« The Lesser of Two Weevils is Still a Weevil | Main | One Man's Beef is Another Man's Pork »

Populists Win, People Happy, Film at 11

"But the dictionary definition of populist is: 'A member or adherent of a political party seeking to represent the interests of ordinary people; a person who holds or who is concerned with the views of ordinary people.'

--R. Limbaugh

The Times-Standard Editorial this morning trumpeted “Populism is back in America”.The editorial talked about how the Iowa caucuses showed how “populist” candidates had done so well. Sen. Barack Obama, who so far has collected $80 million in his race for the presidency, and Rev. Mike Huckbee are considered populists.
Actually Obama and Huckabee won because they had money and/or organization. Huckabee won because there are a lot of Christians in Iowa, and the Christian right is VERY well organized and very rich. And he’s their guy.

Obama won because he has spent even more money than Hillary: $44 million to her paltry $40 million. The $64 million question is: where did that money come from? If you know who paid it, you know who owns him. And I know it wasn’t me or other people putting in $25 here and $25 there. Opensecrets.org points out that 47,643 people donated more than $200 to Obama. By contrast, Dennis Kucinich has raised a little over $1 million, he has 908 $200 plus donors, and 69% of his donors gave less than $200.

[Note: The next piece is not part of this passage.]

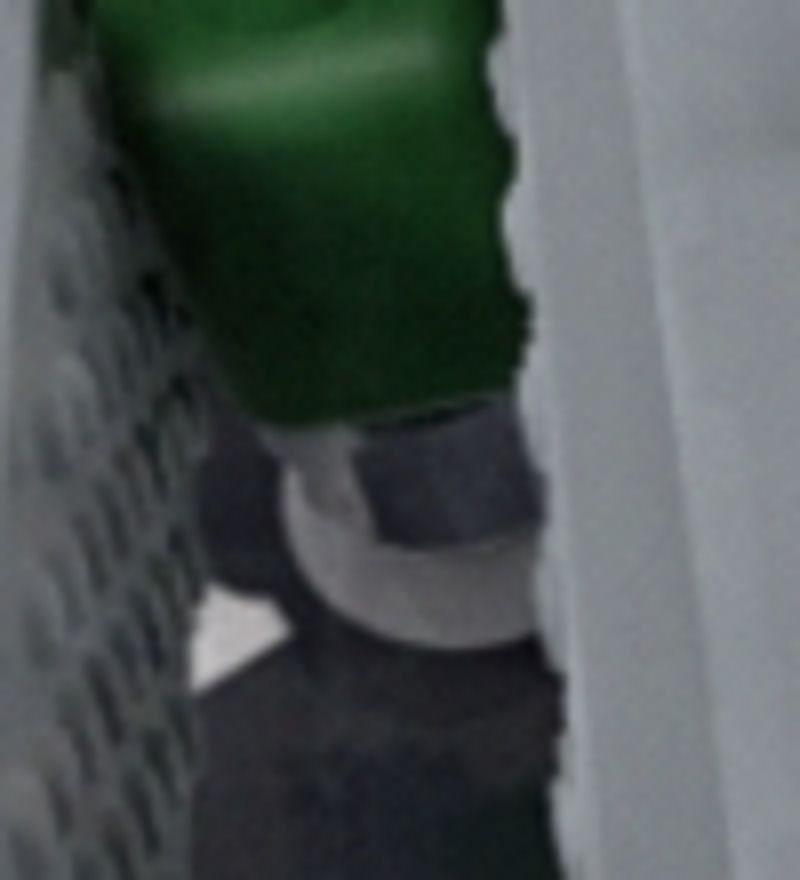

It’s my old mantra: Follow the money. Only in this case, it’s follow the mullahs, too: the Christian mullahs and, in Oprah’s case, the celeb mullahs. Just listen to the Fox, ABC, NBC and CBS minarets calling the faithful to prayer. Allah akbar!

I would argue the only real populist candidates are Ron Paul and Dennis Kucinich, neither of whom, we are told, has a snowball’s chance in hell. And why is that? Because we are told neither has a chance. We believe what we are told (and told and told. . .the essence of advertising). That’s where the $44 million went, and it was spent judiciously.

And did it work? Who won the Iowa caucuses?

The Center for Responsive Politics estimates a billion dollars will be donated in this presidential campaign, and the winners will get around $500 million each. That won’t be Ron Paul and it won’t be Dennis Kucinich.

That isn’t populism in my book. Rush's either.

Comments

It is telling to "follow the money", to be sure. But don't mistake an absence of money, or populist rhetoric, for populism, with or without the money. Keep in mind that for all his truly compelling rhetoric, Ron Paul would like to abandon the income tax structure (screwed up as it has become, but still essentially progressive), starve the government and deeply slash services (populist services will be the first to go), and rely on a "consumption tax" (sales tax) structure. Consumption tax means basically the richest of the rich, who couldn't possibly consume everything they can afford, get to concentrate wealth without taxes, and the proportionality of wealth to tax burden is shifted to the middle class and poorer citizens. This is regressive. And not very populist in my book.